Sama seperti batang-batang pohon di belakang flat kami yang terlihat berjejer tak beraturan, menampakkan masing-masing cabang dan rantingnya, ada yang terlihat lebih langsing atau lebih pendek atau lebih gemuk dibanding pohon sejenisnya. Selalu ada perasaan lain setiap kali menyaksikan pohon-pohon tersebut. Terutama saat musim gugur, di saat daun-daun menguning atau yang coklat dan merah berguguran dan mulai menutupi tanah, mengering dan terlihat begitu alami menyatu dengan keindahan sekitarnya. Menurut saya, mereka terlihat lebih artistik dan berkarakter dibanding saat rimbunan dedaunan dan bunga atau buahnya menutupi wujud asli mereka. Sejenak mereka seperti mengingatkan saya kepada sosok manusia-manusia. Daun-daun mereka ibarat pakaian akhlaq mereka. Ada yang daunnya hijau rimbun dan rindang, tapi ada pula yang jarang dan mudah berguguran. Ada yang buahnya tampak ranum dan lezat, ada yang ternyata rasanya masam, ada yang tidak berbuah atau bahkan malahan berbahaya untuk dimakan.
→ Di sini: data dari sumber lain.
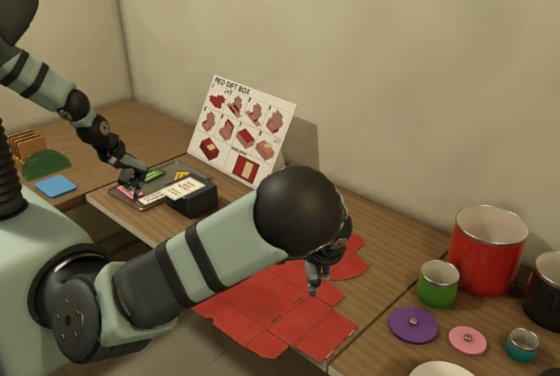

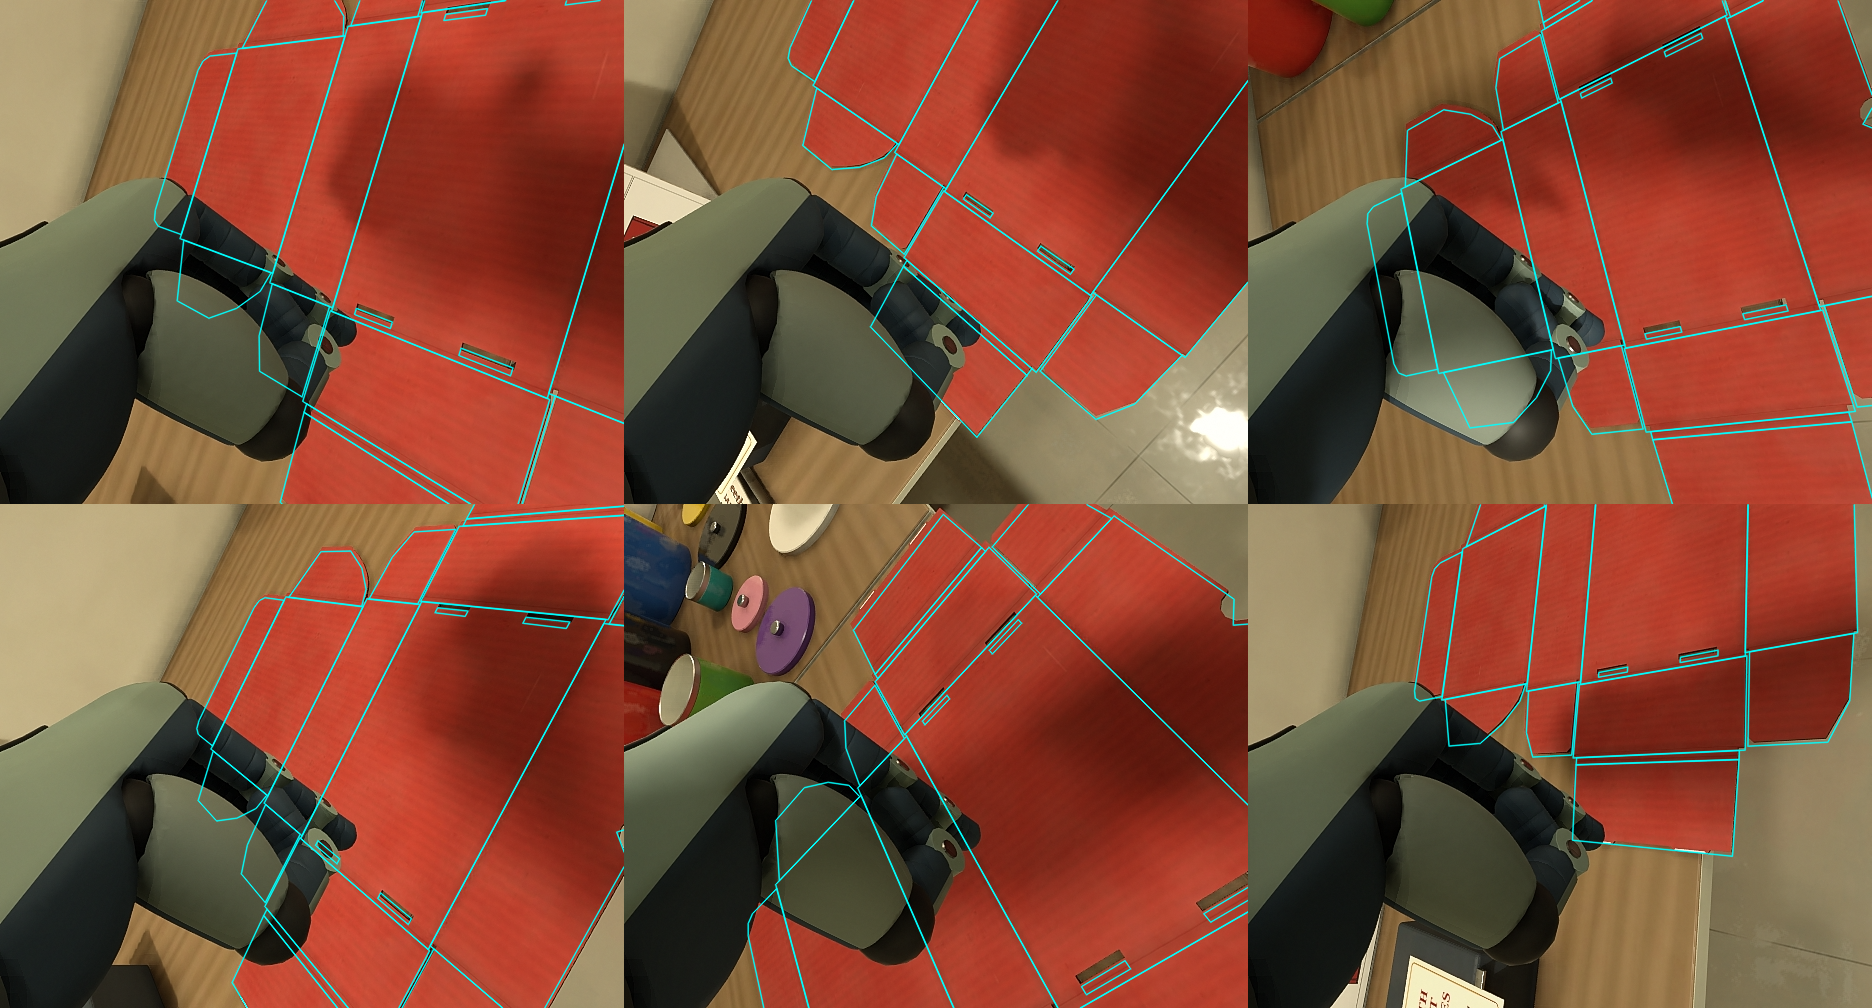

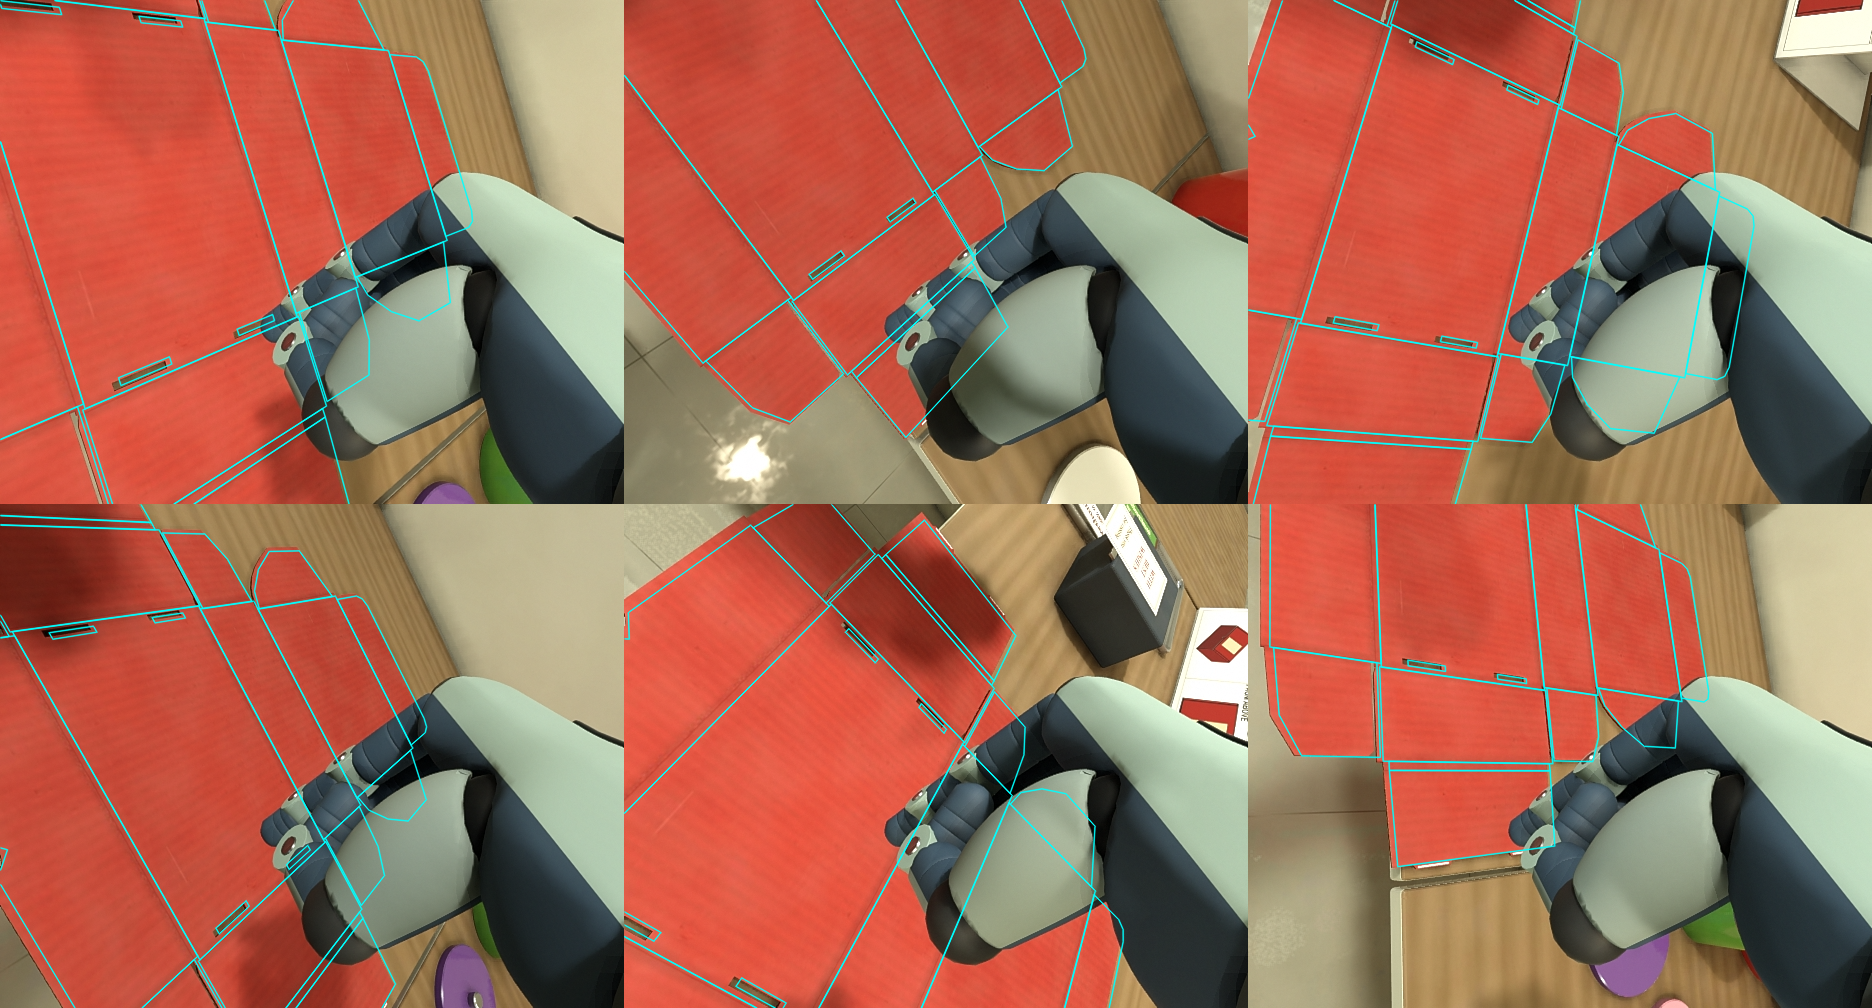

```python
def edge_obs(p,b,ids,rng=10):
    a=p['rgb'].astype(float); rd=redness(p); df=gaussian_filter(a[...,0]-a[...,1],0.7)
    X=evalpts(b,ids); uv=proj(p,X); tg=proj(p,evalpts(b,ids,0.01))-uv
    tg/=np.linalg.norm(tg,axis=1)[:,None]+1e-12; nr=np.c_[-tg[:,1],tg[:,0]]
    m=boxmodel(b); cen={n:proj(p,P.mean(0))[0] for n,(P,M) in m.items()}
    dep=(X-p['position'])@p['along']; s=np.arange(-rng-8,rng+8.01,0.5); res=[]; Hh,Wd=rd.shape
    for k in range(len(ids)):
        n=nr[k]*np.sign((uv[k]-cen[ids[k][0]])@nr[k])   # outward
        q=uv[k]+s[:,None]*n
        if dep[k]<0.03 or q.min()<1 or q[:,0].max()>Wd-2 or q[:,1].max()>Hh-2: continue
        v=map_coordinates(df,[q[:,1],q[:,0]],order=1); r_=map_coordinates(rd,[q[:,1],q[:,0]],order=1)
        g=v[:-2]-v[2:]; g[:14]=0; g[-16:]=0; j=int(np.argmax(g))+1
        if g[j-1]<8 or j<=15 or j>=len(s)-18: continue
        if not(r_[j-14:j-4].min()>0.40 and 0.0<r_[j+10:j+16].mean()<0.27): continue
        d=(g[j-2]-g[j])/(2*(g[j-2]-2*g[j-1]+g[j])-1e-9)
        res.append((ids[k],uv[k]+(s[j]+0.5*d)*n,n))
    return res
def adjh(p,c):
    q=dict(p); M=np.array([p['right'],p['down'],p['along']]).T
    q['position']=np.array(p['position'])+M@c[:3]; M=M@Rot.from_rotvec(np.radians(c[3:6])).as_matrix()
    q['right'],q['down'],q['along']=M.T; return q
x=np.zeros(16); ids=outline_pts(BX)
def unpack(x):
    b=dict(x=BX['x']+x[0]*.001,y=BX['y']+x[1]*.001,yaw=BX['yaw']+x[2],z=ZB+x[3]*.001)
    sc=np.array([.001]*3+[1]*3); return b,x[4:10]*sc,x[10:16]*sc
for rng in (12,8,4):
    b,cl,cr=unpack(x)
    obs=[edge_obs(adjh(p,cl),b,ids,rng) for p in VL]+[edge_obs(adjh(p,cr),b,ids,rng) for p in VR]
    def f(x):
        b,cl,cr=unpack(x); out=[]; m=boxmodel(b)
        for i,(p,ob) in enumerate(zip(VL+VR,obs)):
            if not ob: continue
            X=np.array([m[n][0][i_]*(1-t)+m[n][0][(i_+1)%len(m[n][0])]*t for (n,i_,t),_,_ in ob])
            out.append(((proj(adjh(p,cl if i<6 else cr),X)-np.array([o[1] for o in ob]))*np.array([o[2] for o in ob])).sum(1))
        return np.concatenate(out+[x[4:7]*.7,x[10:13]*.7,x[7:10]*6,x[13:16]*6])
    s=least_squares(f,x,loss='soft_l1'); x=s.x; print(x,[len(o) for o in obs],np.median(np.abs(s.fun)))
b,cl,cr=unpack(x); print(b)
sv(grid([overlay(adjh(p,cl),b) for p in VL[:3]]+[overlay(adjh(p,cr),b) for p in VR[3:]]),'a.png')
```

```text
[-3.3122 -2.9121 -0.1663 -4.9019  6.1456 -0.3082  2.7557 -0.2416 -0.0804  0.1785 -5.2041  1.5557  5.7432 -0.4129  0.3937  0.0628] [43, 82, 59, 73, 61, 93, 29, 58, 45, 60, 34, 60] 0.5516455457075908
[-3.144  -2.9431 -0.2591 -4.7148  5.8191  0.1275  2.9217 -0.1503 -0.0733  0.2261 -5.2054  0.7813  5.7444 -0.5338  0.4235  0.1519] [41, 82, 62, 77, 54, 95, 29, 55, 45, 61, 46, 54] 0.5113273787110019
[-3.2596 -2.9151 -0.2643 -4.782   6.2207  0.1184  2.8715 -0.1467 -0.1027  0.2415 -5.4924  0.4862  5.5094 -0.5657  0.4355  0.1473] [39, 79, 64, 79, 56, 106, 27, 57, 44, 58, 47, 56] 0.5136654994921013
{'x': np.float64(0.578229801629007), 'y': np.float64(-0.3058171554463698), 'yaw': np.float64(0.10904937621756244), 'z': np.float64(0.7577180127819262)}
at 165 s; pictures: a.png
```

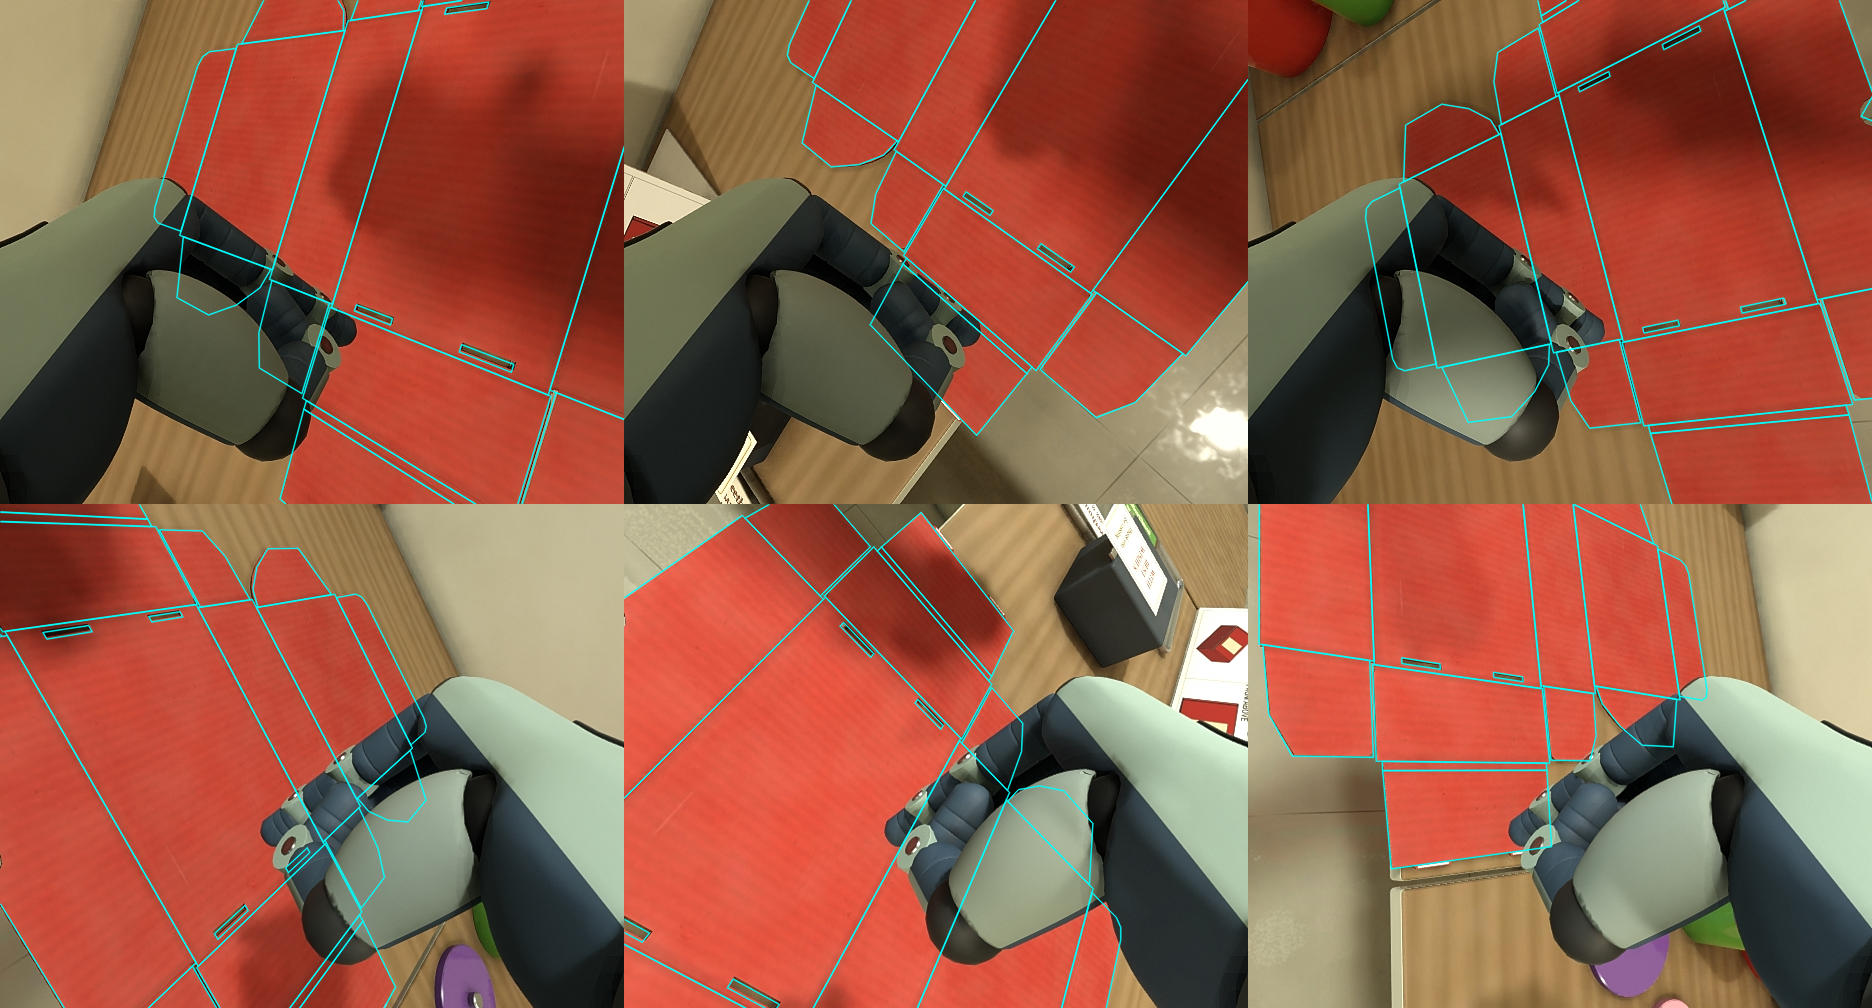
Manakala musim gugur dimana seluruh daunnya luruh akan tampak sosok-sosok pohon yang sesungguhnya. Yang kayunya penuh ulir yang indah, yang terlihat muda atau tua, tampak sehat atau sebaliknya mulai ditumpangi fungus. Apalagi jika menyaksikan mereka dari balik jendela mobil, seolah-olah seperti sosok-sosok yang saling berkejaran.
9 Dzulhijjah, sore hari, angin berhembus sejuk. Ingatan saya melayang kepada para tamu Allah yang besok akan menyempurnakan hajinya di tanah Haram. Di antara lautan putihnya ihram, ada orangtua, paman, bibi, saudara, sahabat, kenalan dan anak-anak yang kita cintai. Mabuk dalam kerinduan kepada Ar Rahman Ar Rahiim dan kekasihnya Salallahu ‘alaihi wassalaam, tenggelam dalam gelombang dzikir dan doa yang tiada putus, bertahan dalam biduk iman dan ihsan, berupaya berlabuh di dermaga keberhasilan seorang haji atau hajjah mabrur. Puncak prestasi seorang muslim, dunia dan akhirat. Subhanallah! Dan apa lagikah ganjaran bagi seseorang yang meraih kemabrurannya, yang berhasil melakukan jihad utamanya, selain jannah?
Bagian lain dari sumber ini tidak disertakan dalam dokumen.